Невский поселился вместе с товарищами по университету Н. И. Конрадом и О. О. Розенбергом, приехавшими туда раньше его, в уютном доме в токийском квартале Хаяси-те. Его темой стало изучение синтоизма, системы традиционных японских верований, традиций и ритуалов. До Невского не только в России плохо знали, что это такое, но и в самой Японии синтоизм не был изучен. Лишь Николай Александрович показал, что надо разграничивать официальный синтоизм, искусственно созданный японскими книжниками XVII–XIX вв. на основе толкования древних памятников и ставший государственной религией, и народный синтоизм, продолжавший жить в сельских районах страны. Если официальный синтоизм был как-то известен, то народный синтоизм только начинал изучаться. Невский, к тому времени блестяще овладевший японским языком, включая диалекты, много ездил по стране, иногда в одиночку, иногда в компании первых японских этнографов, забираясь в отдаленные деревни, где никогда не видели белого человека. Он дотошно изучал похоронные обряды, песни при исполнении танца льва, обряд постановки магических фигур, предохранявших от воров и от насекомых-вредителей, начал переводить «Норито» – синтоистские заклинания VIII в., слегка подражая в переводах любимому Мандельштаму. И беседы о науке с Конрадом, Розенбергом и приезжавшим в командировку Поливановым. Невскому было хорошо.
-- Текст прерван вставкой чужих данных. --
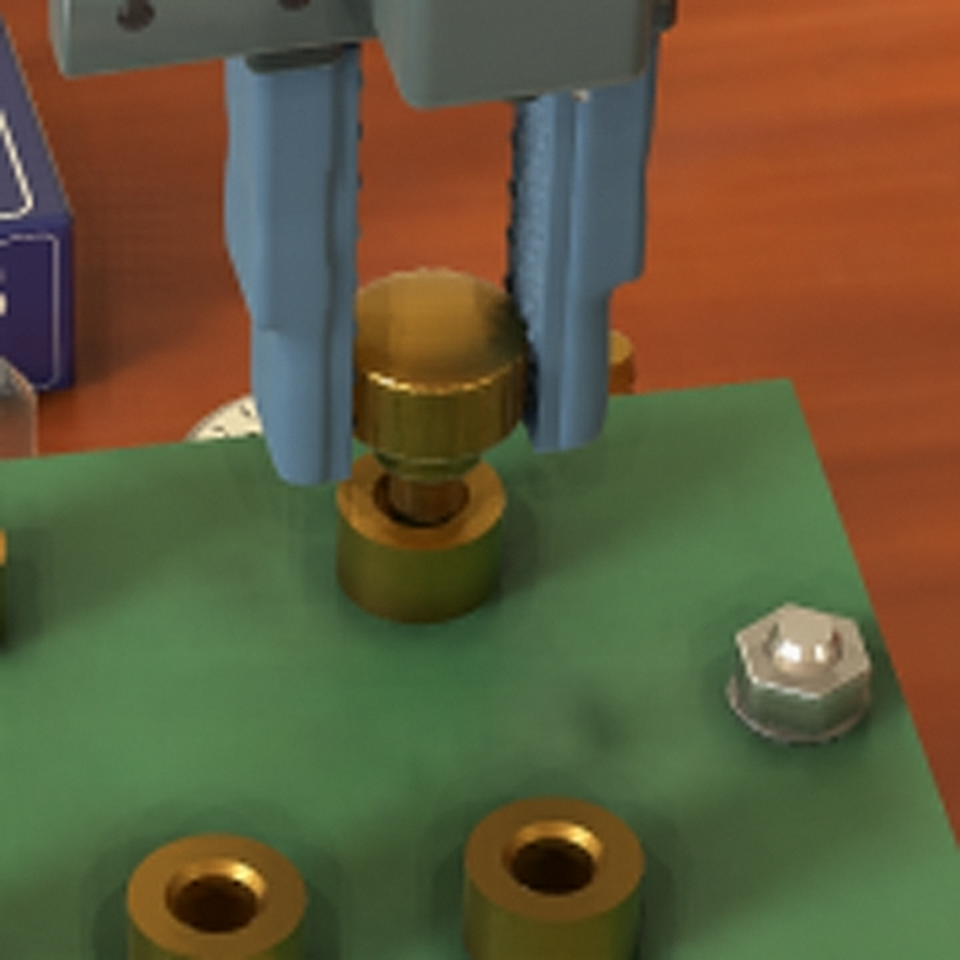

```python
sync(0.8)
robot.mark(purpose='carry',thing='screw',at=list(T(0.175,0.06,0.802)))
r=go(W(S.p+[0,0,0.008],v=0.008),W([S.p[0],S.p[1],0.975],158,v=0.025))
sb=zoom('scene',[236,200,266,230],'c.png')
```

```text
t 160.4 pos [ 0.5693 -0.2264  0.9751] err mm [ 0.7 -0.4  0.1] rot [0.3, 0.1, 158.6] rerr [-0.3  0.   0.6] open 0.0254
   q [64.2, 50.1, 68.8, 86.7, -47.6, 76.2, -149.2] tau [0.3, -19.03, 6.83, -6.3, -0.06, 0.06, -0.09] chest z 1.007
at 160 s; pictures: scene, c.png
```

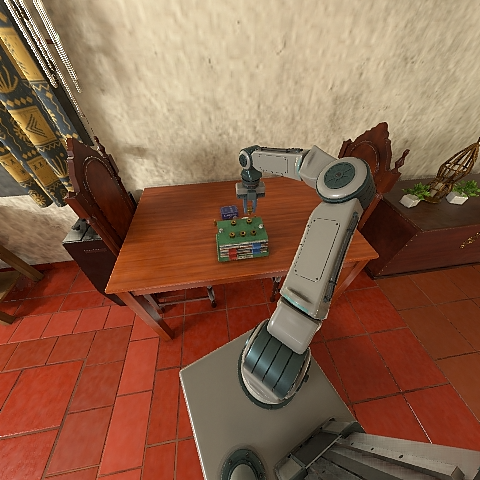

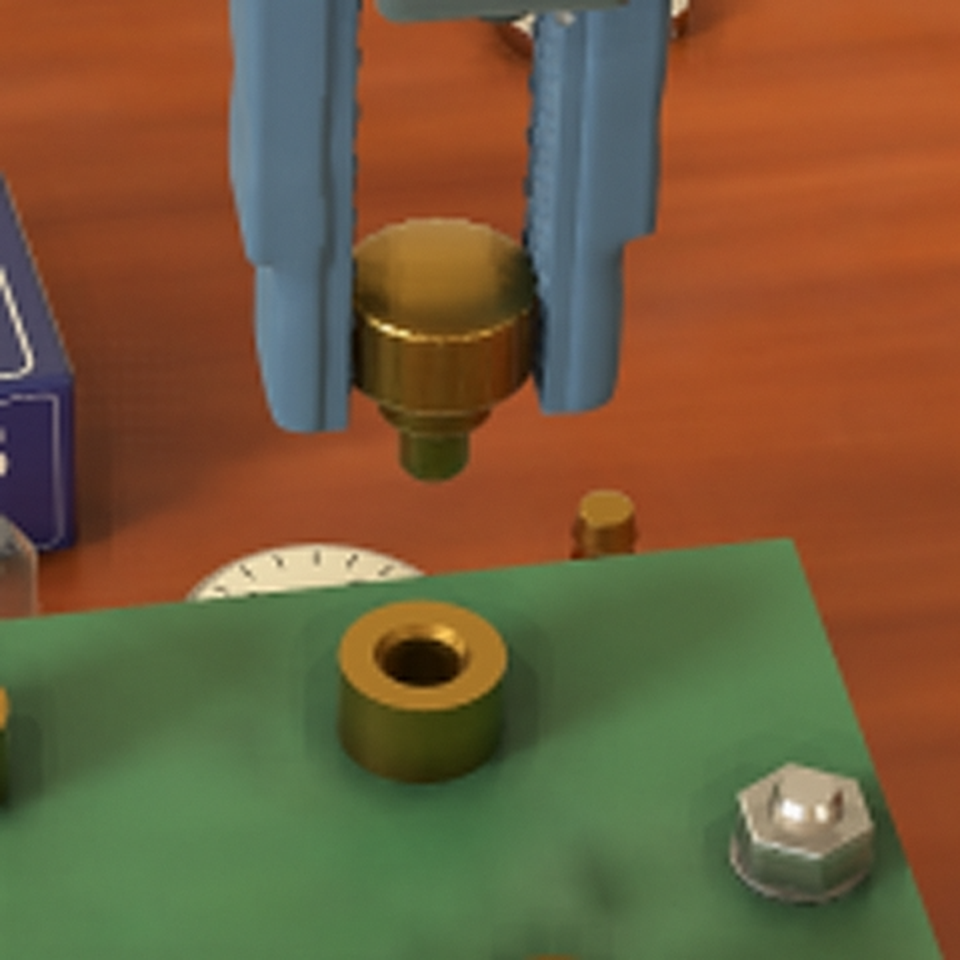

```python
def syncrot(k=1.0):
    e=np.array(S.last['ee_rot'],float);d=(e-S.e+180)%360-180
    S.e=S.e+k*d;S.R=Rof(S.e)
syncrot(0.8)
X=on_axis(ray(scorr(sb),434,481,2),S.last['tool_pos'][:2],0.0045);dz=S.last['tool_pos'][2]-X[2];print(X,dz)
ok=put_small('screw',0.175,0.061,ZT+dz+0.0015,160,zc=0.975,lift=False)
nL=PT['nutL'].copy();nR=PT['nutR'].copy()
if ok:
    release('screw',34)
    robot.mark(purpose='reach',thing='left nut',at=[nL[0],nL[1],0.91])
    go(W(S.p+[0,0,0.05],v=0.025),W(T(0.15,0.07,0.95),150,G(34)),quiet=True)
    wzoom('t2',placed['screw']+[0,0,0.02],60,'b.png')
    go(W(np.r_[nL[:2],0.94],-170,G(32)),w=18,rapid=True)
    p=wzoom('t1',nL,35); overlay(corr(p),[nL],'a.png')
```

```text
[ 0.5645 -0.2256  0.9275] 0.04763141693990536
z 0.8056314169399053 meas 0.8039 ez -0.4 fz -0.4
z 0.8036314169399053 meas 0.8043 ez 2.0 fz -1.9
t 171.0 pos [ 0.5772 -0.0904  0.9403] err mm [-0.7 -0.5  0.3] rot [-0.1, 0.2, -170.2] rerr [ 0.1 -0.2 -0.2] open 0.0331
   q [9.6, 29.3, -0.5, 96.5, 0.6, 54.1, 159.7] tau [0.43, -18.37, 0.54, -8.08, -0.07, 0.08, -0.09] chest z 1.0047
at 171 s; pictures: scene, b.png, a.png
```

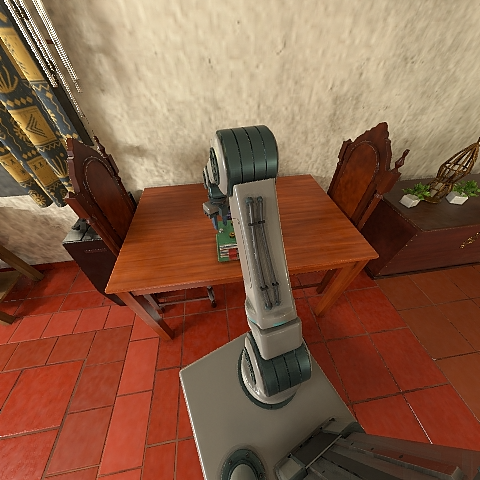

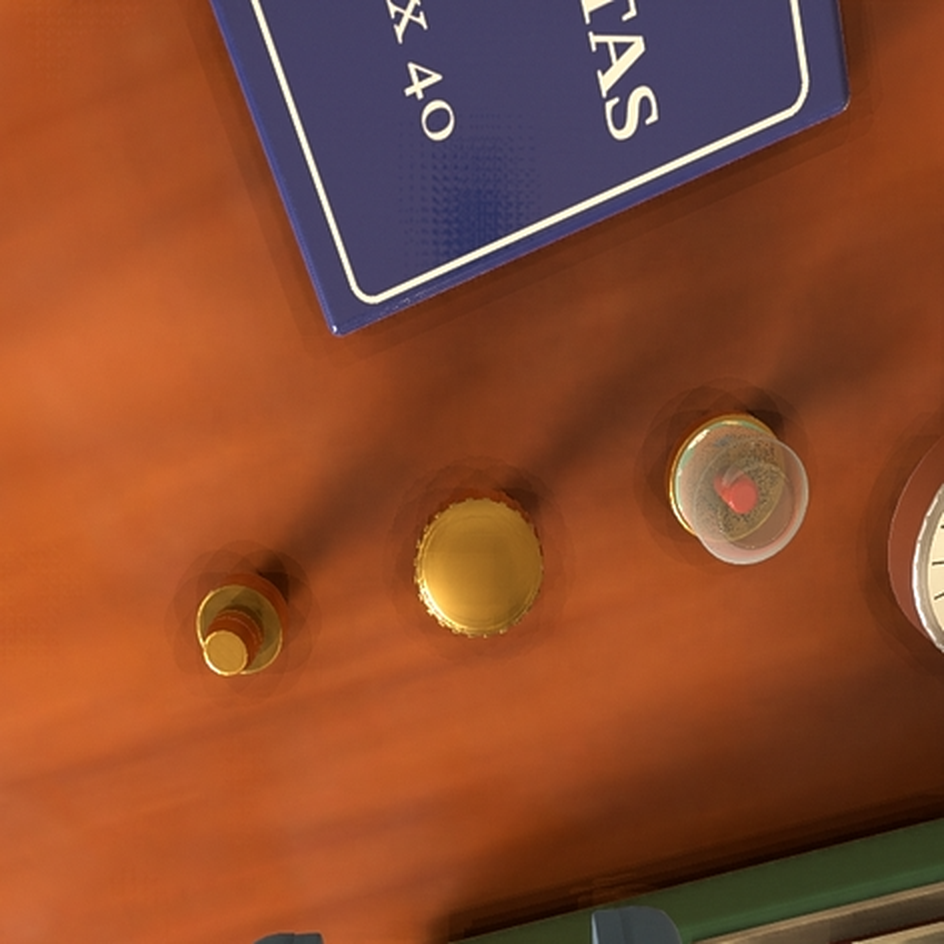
Внезапно из России пришли сообщения о свержении монархии. У Конрада и Розенберга весной 1917 г. кончился срок стажировки, и они вернулись на родину, еще раньше уехал Поливанов. Невский, чей срок истекал 1 декабря 1917 г., остался в Токио один, продолжая изучать танцы льва и другие обряды. В конце 1917 г. выплата стипендии из Петрограда прекратилась, а из России доходили вести одна хуже другой, особенно от Алексеева. В библиотеке университета Тенри в Японии, где сейчас сосредоточена японская часть архива Невского, сохранилось любопытное письмо учителя ученику от 2/15 ноября 1917 г.: «Не ездите в позорную страну до окончания его судеб… Каждый чувствует себя как бы накануне своей погибели. Россия перестала быть государством. Здесь черт знает что происходит. Кроме насилия, ничего. Жду бесславной, глупой смерти от солдата-хулигана и махнул рукой на работу». Алексеев радовался тому, что хотя бы Невскому ничего не угрожает, и передавал ему научную эстафету: «Вы – лучший из моих учеников. В Вас горит энтузиазм и свет науки. Вам принадлежит будущее. Со способностями Вы соединили редкую любовь к труду и знанию, окрашенную в идеальный колорит, бескорыстный, честный, молодой и яркий… Если больше не увидимся, обнимаю Вас крепко, и желаю Вашей жизни большего смысла и большего успеха, чем то, что выпало на долю мне, но я счастлив был и остаюсь тем, что Вы были моим учеником».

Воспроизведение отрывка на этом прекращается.